Your son Diogenes, whom I saw after you left, told me you were very angry with him for something that would naturally vex any father. He begged me to act as mediator.
If his offense is mild and tolerable, yield to nature — remember that you are a father, and turn your heart back to your child. But if it is too serious for immediate forgiveness, then it is for you, not me, to decide whether you should bear even that with generosity and overcome his waywardness with wiser thoughts, or whether to leave the offender's reformation to a longer period of discipline.
To Diogenes 1
Your son Diogenes, whom I saw after you went away, told me that you had been much irritated with him for some reason that would naturally make a father feel vexed with his child, and he implored me to act as mediator in a reconciliation between him and yourself.

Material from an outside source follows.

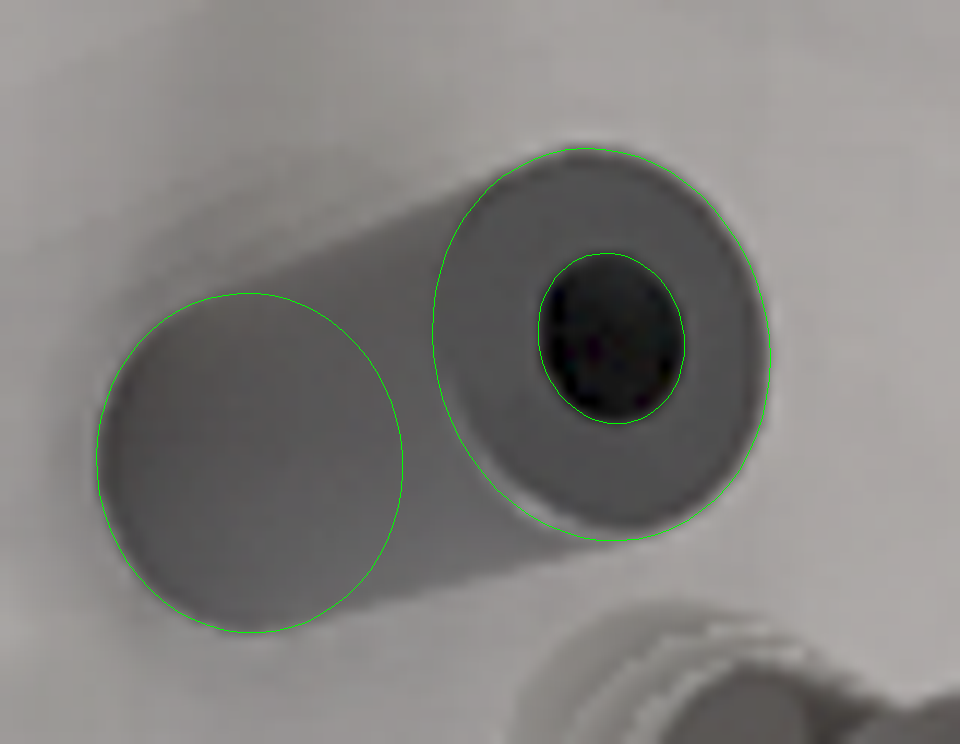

Now, if he has committed some error of a mild and not intolerable kind, do you yield to nature, recognise that you are a father, and again turn your thoughts to your child. But if his offence is too serious to admit of immediate forgiveness, it is right for you yourself rather than for me to decide whether you ought to bear even that with a generous spirit and overcome your son's purpose by wiser thoughts, or to entrust the offender's probation to a longer period of discipline.
1 Diogenes is otherwise unknown. Schwarz places this letter between January and June 362, when Julian was at Constantinople. The tone seems to imply that he was already
Emperor, but the note is purely conventional, a "type" of the letter of intervention.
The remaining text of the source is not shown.